Secara substansial sistem pendidikan nasional tersebut mesti dijiwai oleh filosofi Pancasila dan
ketentuan dasar dalam pembukaan UUD 1945 yang berbunyi, “…melindungi segenap bangsa
Indonesia dan seluruh tumpah darah Indonesia dan untuk memajukan kesejahteraan umum,
mencerdaskan kehidupan bangsa dan ikut melaksanakan ketertiban dunia yang berdasarkan
kemerdekaan, perdamaian abadi dan keadilan sosial”. Jadi, tidak sekadar dalam rangka
menjalankan amanat “mencerdaskan kehidupan bangsa”, namun substansi (content) mesti
holistik.

Secara praktis dalam amandemen kelima UUD 1945, upaya untuk menciptakan sistem
pendidikan Indonesia yang betul-betul mengambil landasan filosofi Pancasila dan visi ideologis
UUD 1945, dengan pendidikan yang adil, merata, tidak ada diskriminasi, maka perlu juga
diamandemen pasal-pasal lain dalam UUD 1945 hasil amandemen keempat tersebut yang juga
“gagal” diterjemahkan dalam bentuk kebijakan perundang-undangan pada level praksis-
operasional. Misalnya mengenai hubungan internasional, perlu diperhatikan bahwa yang mesti
diutamakan adalah kepentingan bangsa dan negara Indonesia, bukan sekadar karena prestise dan
lainnya. Hal ini adalah penjabaran dari amanar pembukaan UUD 1945 yang berbunyi, “…ikut
melaksanakan ketertiban dunia yang berdasarkan kemerdekaan, perdamaian abadi dan keadilan
sosial”. Dengan demikian semua bentuk komunikasi ekonomi-politik yang tidak “…berdasarkan
kemerdekaan…” sudah selayaknya untuk ditinjau kembali. Hal ini untuk mencegah terulangnya
tragedi dikeluarkannya Perpres No. 76 dan 77/2007 yang secara sembrono memasukkan
pendidikan sebagai bidang usaha terbuka bagi investasi asing sebagai akibat Indonesia telah
meratifikasi kesepakatan dengan WTO.

Terakhir, hal yang tidak dapat dilupakan adalah perlunya penggabungan kembali antara
pendidikan dan kebudayaan, karena pada hakikatnya keduanya tidak dapat dipisahkan. Salah
satu dampak pemisahannya dalam bentuk memisahkan departemen kebudayaan dari departemen
pendidikan telah menjadikan pendidikan kering dan jauh dari proses pembudayaan, dan
sebaliknya penggabungan penanganan kebudayaan bangsa dengan kepariwisataan telah
menjadikan pengertian budaya tereduksi mejadi komoditas dagang belaka. Jika dipertimbangkan
lebih jauh bahwa amat krusial untuk mendefinisikan apakah pendidikan nasional itu secara
ideologis-filosofis berkaitan dengan kebudayaan, bukan pengertian normatif-yuridis, maka
agaknya perlu juga mencantumkan pengertian substansial pendidikan sebagai “proses
pembudayaan dan memanusiakan manusia dan mencerdaskan kehidupan bangsa dengan
berpedoman pada tata nilai luhur budaya bangsa dan kepentingan bangsa Indonesia”. Dengan
ketentuan secara eksplisit ini akan dapat semakin mengikat tafsir dari apa yang dimaksud dengan
sistem pendidikan nasional sebenarnya dalam konteks keindonesiaan dan kebangsaan. [ ]

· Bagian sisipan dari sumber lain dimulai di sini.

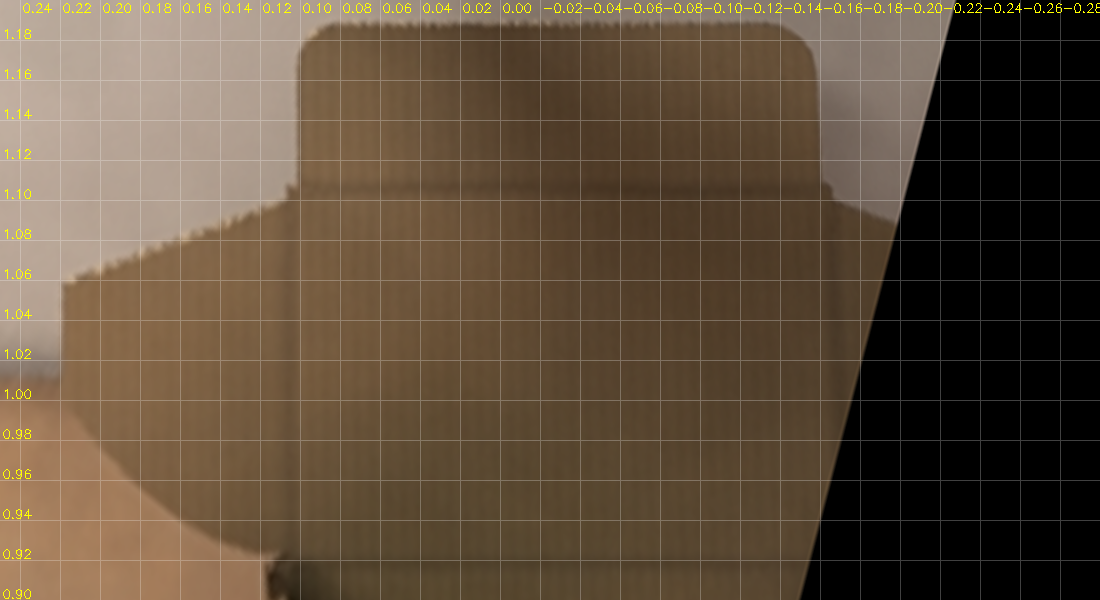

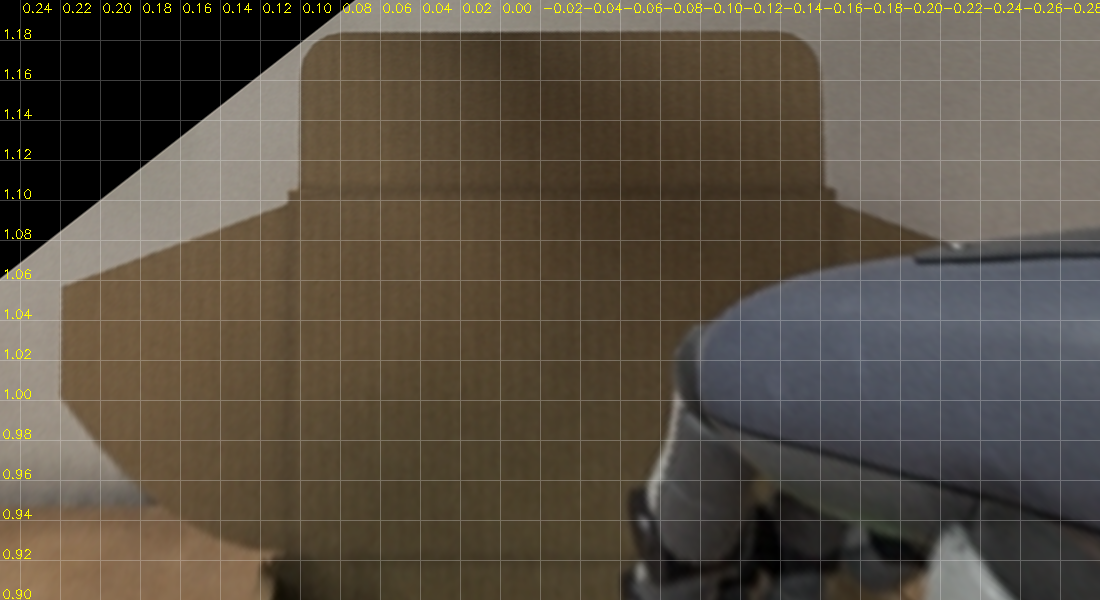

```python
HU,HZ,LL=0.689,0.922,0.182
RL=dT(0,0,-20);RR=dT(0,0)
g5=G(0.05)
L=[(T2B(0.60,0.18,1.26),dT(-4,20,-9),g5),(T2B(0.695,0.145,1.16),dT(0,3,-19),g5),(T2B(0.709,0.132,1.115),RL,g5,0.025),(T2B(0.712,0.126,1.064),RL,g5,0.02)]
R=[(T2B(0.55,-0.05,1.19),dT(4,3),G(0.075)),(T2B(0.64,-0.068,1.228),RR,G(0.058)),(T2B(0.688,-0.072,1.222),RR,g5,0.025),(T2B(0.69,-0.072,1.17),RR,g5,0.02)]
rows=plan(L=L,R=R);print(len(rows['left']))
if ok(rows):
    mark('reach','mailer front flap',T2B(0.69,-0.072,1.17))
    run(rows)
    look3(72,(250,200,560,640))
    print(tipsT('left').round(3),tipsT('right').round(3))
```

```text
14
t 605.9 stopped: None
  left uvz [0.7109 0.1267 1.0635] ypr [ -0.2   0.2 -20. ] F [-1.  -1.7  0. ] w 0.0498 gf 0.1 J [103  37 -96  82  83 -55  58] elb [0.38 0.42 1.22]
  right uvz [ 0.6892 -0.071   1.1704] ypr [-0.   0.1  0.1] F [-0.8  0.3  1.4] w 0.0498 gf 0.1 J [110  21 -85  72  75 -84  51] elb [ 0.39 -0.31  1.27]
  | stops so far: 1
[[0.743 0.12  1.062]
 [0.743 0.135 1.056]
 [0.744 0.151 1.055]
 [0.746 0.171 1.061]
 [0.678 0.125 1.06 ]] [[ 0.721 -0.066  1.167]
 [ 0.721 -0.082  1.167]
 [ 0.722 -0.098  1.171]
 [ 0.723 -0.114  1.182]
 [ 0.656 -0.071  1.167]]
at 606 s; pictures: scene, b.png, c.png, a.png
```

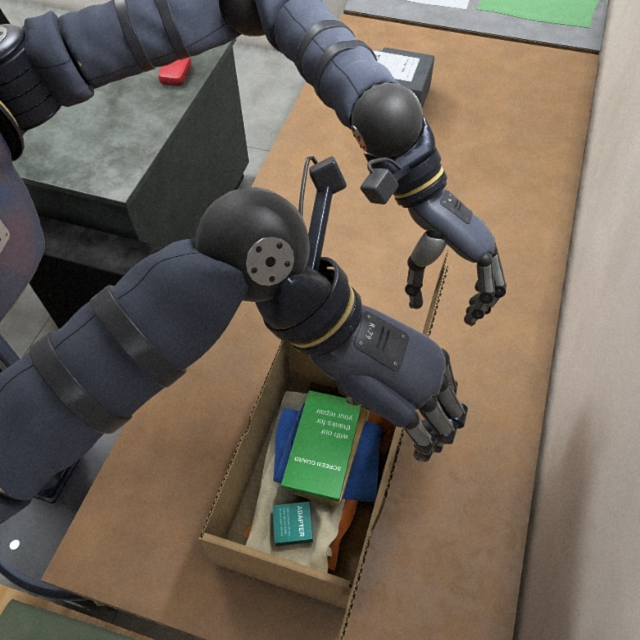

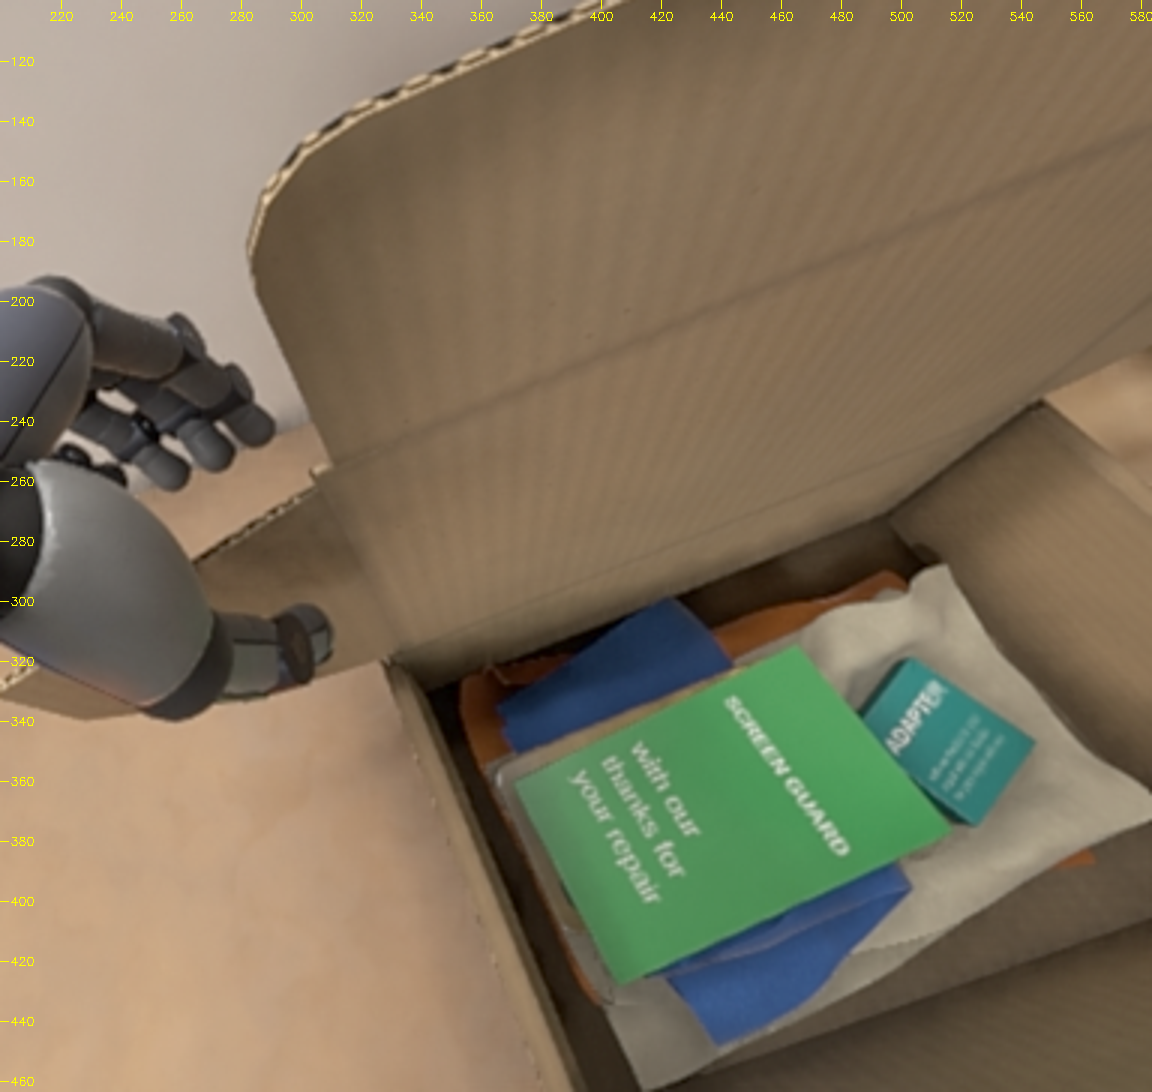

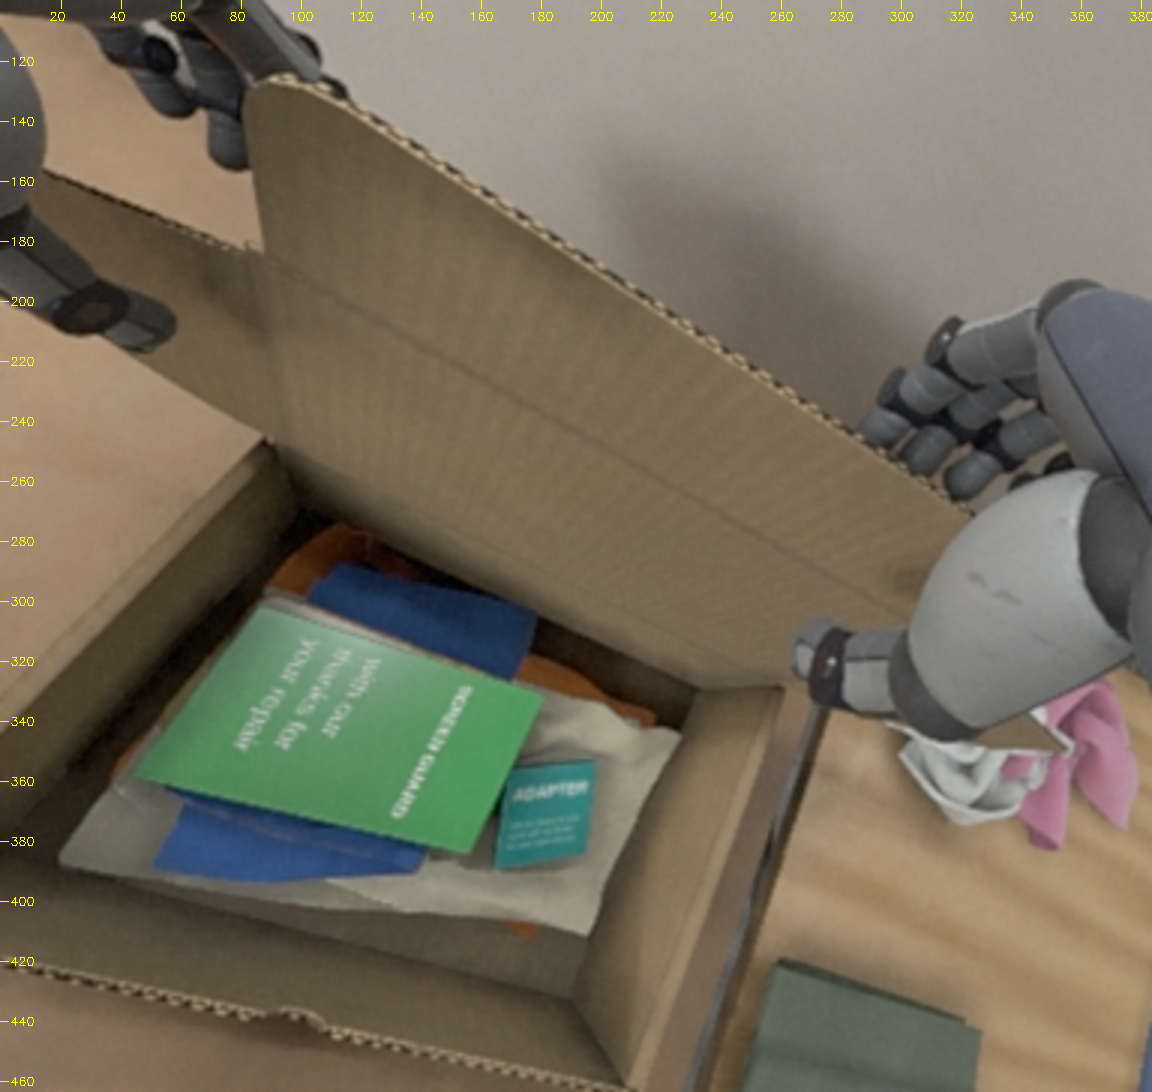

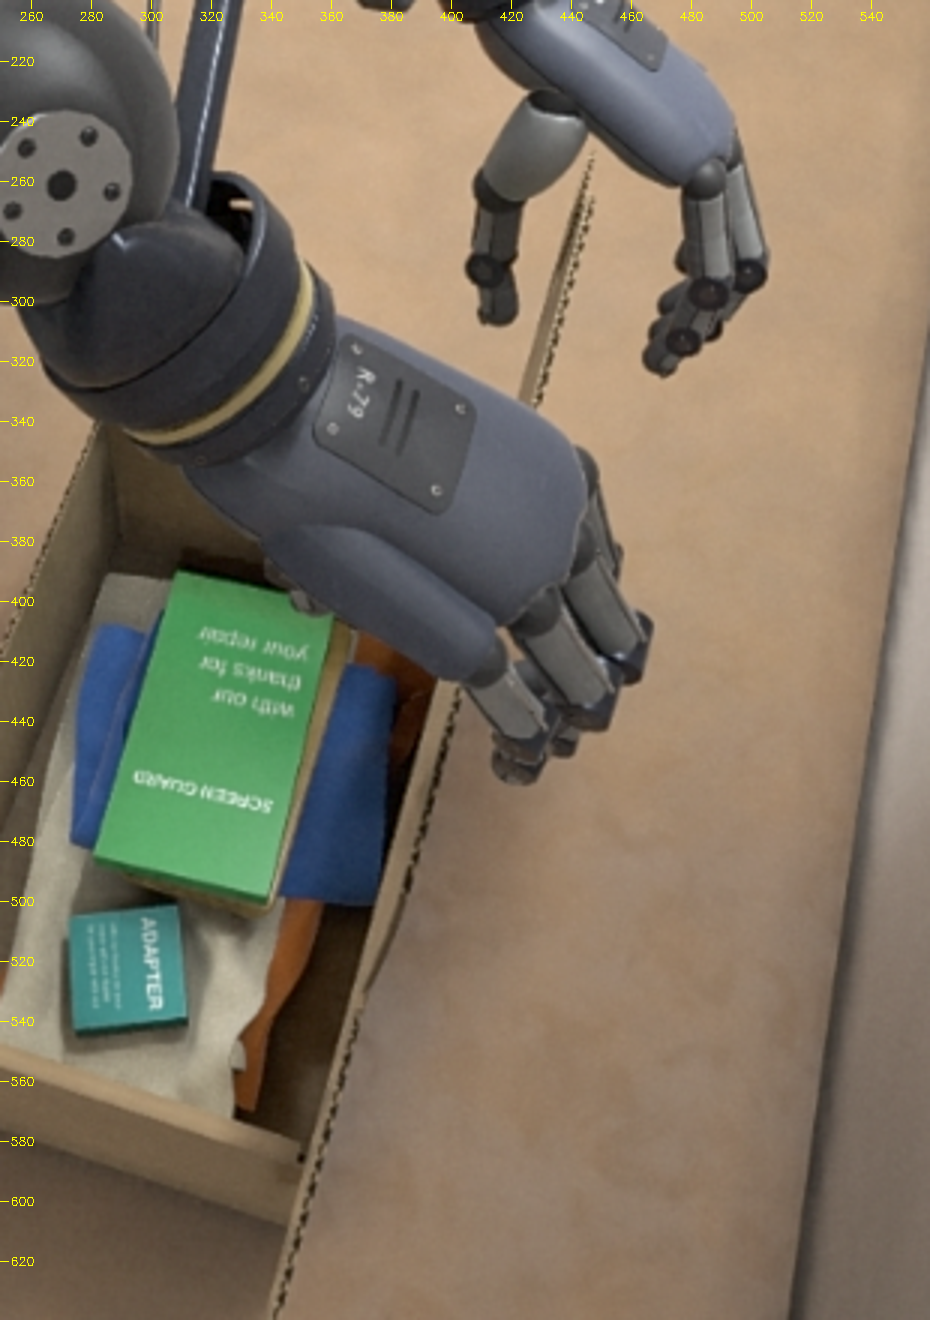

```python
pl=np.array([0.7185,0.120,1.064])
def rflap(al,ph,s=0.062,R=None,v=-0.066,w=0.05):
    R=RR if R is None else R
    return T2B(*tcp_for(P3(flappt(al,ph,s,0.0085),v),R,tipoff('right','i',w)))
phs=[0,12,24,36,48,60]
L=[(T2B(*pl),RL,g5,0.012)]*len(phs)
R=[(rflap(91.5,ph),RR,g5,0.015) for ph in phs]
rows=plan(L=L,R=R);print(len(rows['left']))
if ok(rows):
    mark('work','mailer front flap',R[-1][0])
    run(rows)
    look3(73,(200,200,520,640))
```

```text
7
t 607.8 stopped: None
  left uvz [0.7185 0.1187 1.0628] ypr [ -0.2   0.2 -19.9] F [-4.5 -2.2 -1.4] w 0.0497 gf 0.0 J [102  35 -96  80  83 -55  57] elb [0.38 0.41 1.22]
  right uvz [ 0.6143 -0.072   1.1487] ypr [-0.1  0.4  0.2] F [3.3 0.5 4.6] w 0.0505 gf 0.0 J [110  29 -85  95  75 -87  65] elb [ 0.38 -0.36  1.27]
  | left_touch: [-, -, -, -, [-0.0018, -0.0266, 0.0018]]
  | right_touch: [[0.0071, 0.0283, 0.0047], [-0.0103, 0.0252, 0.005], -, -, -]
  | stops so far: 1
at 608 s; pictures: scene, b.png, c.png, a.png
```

[1] David Hawkes, Ideology, 2nd edition, London & New York: Routledge, 2004, hlm. 117-118.
Althusser mengemukakan tentang aparatus represif negara dan aparatus ideologis negara dalam
bukunya Lenin and Philosophy (1969).

[2] H.A.R. Tilaar. Kekuasaan dan Pendidikan: Manajemen Pendidikan Nasional dalam Pusaran
Kekuasaan. Jakarta: Rineka Cipta, 2009, hlm. 7.